As is well-known, the EM algorithm is quite sensitive to the initialization. Considering the limited number of measurements and the intensive computation load of the EM algorithm, a relatively accurate initialization from an estimation that uses an uncorrected image or other spatial PV correction method (e.g., the LR method) would lead to accurate estimations and fast convergence. To compare the effect of the PV correction using different methods, the simulated data and the in vivo data were all analyzed using:

  1. 1.

    No correction. The averaged image was used as the result.

  2. 2.

    The LR method. The averaged image was used to separately estimate the GM and the WM CBF maps using the LR method with a 5 × 5 × 1 regression kernel, which was suggested to provide the best compromise between smoothing and PV correction [5, 7].

  3. 3.

    The sEM method, which is the EM algorithm initialized with an estimation from no correction. In this method, \(\Delta M_{iGM}^{(0)}\) and \(\Delta M_{iWM}^{(0)}\) were set as the mean value of GM and WM regions from no correction, and \(S_{iGM}^{(0)}\) and \(S_{iWM}^{(0)}\) were set as the std of GM and WM. The iteration number was set as 100 to ensure the convergence.

  4. 4.

    The sEM-LR method, which is the EM algorithm initialized with the LR method. In this method, each 3D difference image was first corrected with the LR method to obtain the initialization of \(\left\{ {\Delta M_{iGM}^{(0)} ,\Delta M_{iWM}^{(0)} ,S_{iGM}^{(0)} ,S_{iWM}^{(0)} } \right\}\). With this initialization, the GM and WM maps were estimated using the sEM method. The iteration number was also set as 100 to ensure the convergence.

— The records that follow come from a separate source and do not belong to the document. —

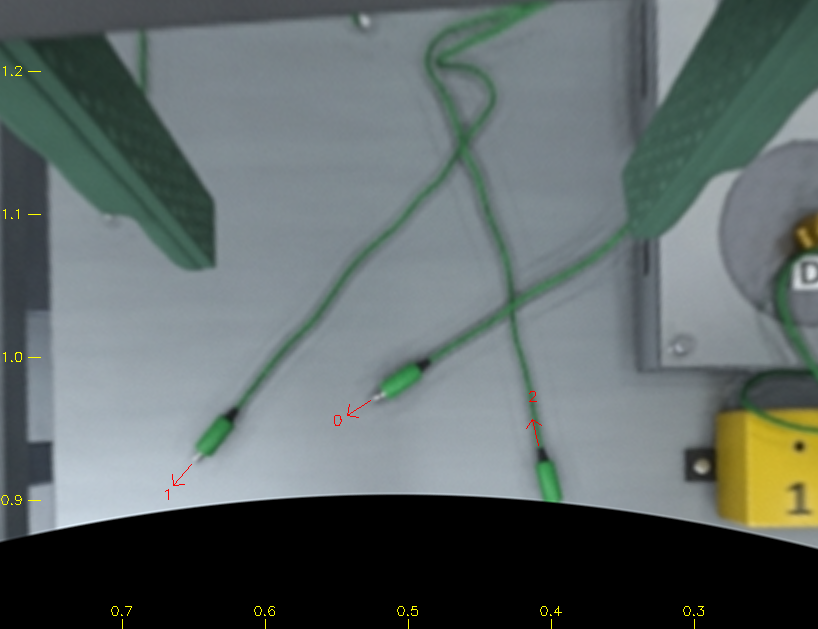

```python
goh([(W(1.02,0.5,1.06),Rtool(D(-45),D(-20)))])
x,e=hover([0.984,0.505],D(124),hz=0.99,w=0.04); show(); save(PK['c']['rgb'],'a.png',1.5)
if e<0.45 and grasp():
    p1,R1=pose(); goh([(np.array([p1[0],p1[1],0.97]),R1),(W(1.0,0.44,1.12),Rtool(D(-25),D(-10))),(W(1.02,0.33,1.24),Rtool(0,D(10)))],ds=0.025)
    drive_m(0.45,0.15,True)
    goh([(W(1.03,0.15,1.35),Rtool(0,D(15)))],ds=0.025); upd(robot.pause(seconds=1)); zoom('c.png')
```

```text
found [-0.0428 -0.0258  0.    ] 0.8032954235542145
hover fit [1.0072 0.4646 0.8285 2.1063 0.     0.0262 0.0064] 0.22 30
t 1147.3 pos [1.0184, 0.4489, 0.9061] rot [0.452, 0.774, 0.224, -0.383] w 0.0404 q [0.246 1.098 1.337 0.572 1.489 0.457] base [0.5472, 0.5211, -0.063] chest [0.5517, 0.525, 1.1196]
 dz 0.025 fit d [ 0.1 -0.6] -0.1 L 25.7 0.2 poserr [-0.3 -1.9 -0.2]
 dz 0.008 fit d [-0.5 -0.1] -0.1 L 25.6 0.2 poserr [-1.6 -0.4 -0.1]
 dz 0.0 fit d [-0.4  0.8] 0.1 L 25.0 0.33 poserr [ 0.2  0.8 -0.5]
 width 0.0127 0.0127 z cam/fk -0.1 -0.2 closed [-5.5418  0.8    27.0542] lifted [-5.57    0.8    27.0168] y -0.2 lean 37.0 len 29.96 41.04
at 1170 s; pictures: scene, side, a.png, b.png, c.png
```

For the simulation data, the root mean square error (RMSE) analysis was performed for a quantitative evaluation of these correction methods.

For the in vivo data, the GM CBF ratio, which is the ratio between the estimated GM CBF and the mean GM CBF of the uncorrected maps, was calculated for each voxel. This index can avoid the bias introduced from a different calibration method in which the CBF value is calculated and permits the assessment of the relative CBF changes after correction [9].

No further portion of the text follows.